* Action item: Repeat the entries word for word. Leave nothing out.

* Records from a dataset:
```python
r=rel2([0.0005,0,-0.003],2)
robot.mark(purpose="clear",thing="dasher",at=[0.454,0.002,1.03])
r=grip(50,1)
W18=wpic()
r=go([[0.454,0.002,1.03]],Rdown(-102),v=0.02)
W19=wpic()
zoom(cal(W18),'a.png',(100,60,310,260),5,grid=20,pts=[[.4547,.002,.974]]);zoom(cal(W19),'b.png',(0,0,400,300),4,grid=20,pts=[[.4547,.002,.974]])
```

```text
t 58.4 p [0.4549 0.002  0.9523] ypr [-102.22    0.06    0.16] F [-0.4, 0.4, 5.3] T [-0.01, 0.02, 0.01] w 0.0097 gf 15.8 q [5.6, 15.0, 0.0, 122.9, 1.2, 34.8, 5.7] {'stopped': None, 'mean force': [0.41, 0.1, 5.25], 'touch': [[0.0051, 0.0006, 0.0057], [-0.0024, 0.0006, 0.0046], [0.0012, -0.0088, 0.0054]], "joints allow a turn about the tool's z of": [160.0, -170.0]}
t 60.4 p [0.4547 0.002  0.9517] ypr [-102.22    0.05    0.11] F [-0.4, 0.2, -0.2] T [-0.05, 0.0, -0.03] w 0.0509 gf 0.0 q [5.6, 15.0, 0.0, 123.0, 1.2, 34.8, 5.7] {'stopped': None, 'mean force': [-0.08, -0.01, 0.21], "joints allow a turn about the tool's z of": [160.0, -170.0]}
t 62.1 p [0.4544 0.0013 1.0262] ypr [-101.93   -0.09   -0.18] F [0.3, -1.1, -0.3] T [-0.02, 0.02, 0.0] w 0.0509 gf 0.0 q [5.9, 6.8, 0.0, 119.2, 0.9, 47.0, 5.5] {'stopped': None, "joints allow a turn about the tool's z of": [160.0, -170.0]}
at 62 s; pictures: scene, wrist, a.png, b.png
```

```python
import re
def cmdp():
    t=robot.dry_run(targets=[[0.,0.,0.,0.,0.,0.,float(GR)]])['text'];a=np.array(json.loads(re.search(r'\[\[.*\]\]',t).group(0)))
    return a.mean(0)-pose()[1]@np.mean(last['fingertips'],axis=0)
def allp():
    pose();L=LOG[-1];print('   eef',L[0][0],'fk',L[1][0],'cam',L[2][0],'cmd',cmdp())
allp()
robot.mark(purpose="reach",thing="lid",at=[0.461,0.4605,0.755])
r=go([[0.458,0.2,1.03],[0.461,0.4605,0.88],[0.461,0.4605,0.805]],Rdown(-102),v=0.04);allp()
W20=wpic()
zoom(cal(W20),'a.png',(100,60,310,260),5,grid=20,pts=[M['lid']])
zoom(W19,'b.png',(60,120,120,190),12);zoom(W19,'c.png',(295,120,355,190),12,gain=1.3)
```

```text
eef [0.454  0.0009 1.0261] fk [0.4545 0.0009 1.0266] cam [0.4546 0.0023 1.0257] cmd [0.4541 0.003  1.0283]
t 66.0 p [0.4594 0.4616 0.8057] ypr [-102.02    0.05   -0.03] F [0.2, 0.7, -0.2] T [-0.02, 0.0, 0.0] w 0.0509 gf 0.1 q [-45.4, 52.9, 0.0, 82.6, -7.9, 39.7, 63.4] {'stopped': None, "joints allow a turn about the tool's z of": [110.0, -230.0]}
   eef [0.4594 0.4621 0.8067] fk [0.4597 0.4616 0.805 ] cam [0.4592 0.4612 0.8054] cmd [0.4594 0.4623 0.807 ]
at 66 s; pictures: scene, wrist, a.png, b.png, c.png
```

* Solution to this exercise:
```python
r=rel2([0.0005,0,-0.003],2)
robot.mark(purpose="clear",thing="dasher",at=[0.454,0.002,1.03])
r=grip(50,1)
W18=wpic()
r=go([[0.454,0.002,1.03]],Rdown(-102),v=0.02)
W19=wpic()
zoom(cal(W18),'a.png',(100,60,310,260),5,grid=20,pts=[[.4547,.002,.974]]);zoom(cal(W19),'b.png',(0,0,400,300),4,grid=20,pts=[[.4547,.002,.974]])
```

```text
t 58.4 p [0.4549 0.002  0.9523] ypr [-102.22    0.06    0.16] F [-0.4, 0.4, 5.3] T [-0.01, 0.02, 0.01] w 0.0097 gf 15.8 q [5.6, 15.0, 0.0, 122.9, 1.2, 34.8, 5.7] {'stopped': None, 'mean force': [0.41, 0.1, 5.25], 'touch': [[0.0051, 0.0006, 0.0057], [-0.0024, 0.0006, 0.0046], [0.0012, -0.0088, 0.0054]], "joints allow a turn about the tool's z of": [160.0, -170.0]}
t 60.4 p [0.4547 0.002  0.9517] ypr [-102.22    0.05    0.11] F [-0.4, 0.2, -0.2] T [-0.05, 0.0, -0.03] w 0.0509 gf 0.0 q [5.6, 15.0, 0.0, 123.0, 1.2, 34.8, 5.7] {'stopped': None, 'mean force': [-0.08, -0.01, 0.21], "joints allow a turn about the tool's z of": [160.0, -170.0]}
t 62.1 p [0.4544 0.0013 1.0262] ypr [-101.93   -0.09   -0.18] F [0.3, -1.1, -0.3] T [-0.02, 0.02, 0.0] w 0.0509 gf 0.0 q [5.9, 6.8, 0.0, 119.2, 0.9, 47.0, 5.5] {'stopped': None, "joints allow a turn about the tool's z of": [160.0, -170.0]}
at 62 s; pictures: scene, wrist, a.png, b.png
```

```python
import re
def cmdp():
    t=robot.dry_run(targets=[[0.,0.,0.,0.,0.,0.,float(GR)]])['text'];a=np.array(json.loads(re.search(r'\[\[.*\]\]',t).group(0)))
    return a.mean(0)-pose()[1]@np.mean(last['fingertips'],axis=0)
def allp():
    pose();L=LOG[-1];print('   eef',L[0][0],'fk',L[1][0],'cam',L[2][0],'cmd',cmdp())
allp()
robot.mark(purpose="reach",thing="lid",at=[0.461,0.4605,0.755])
r=go([[0.458,0.2,1.03],[0.461,0.4605,0.88],[0.461,0.4605,0.805]],Rdown(-102),v=0.04);allp()
W20=wpic()
zoom(cal(W20),'a.png',(100,60,310,260),5,grid=20,pts=[M['lid']])
zoom(W19,'b.png',(60,120,120,190),12);zoom(W19,'c.png',(295,120,355,190),12,gain=1.3)
```

```text
eef [0.454  0.0009 1.0261] fk [0.4545 0.0009 1.0266] cam [0.4546 0.0023 1.0257] cmd [0.4541 0.003  1.0283]
t 66.0 p [0.4594 0.4616 0.8057] ypr [-102.02    0.05   -0.03] F [0.2, 0.7, -0.2] T [-0.02, 0.0, 0.0] w 0.0509 gf 0.1 q [-45.4, 52.9, 0.0, 82.6, -7.9, 39.7, 63.4] {'stopped': None, "joints allow a turn about the tool's z of": [110.0, -230.0]}
   eef [0.4594 0.4621 0.8067] fk [0.4597 0.4616 0.805 ] cam [0.4592 0.4612 0.8054] cmd [0.4594 0.4623 0.807 ]
at 66 s; pictures: scene, wrist, a.png, b.png, c.png
```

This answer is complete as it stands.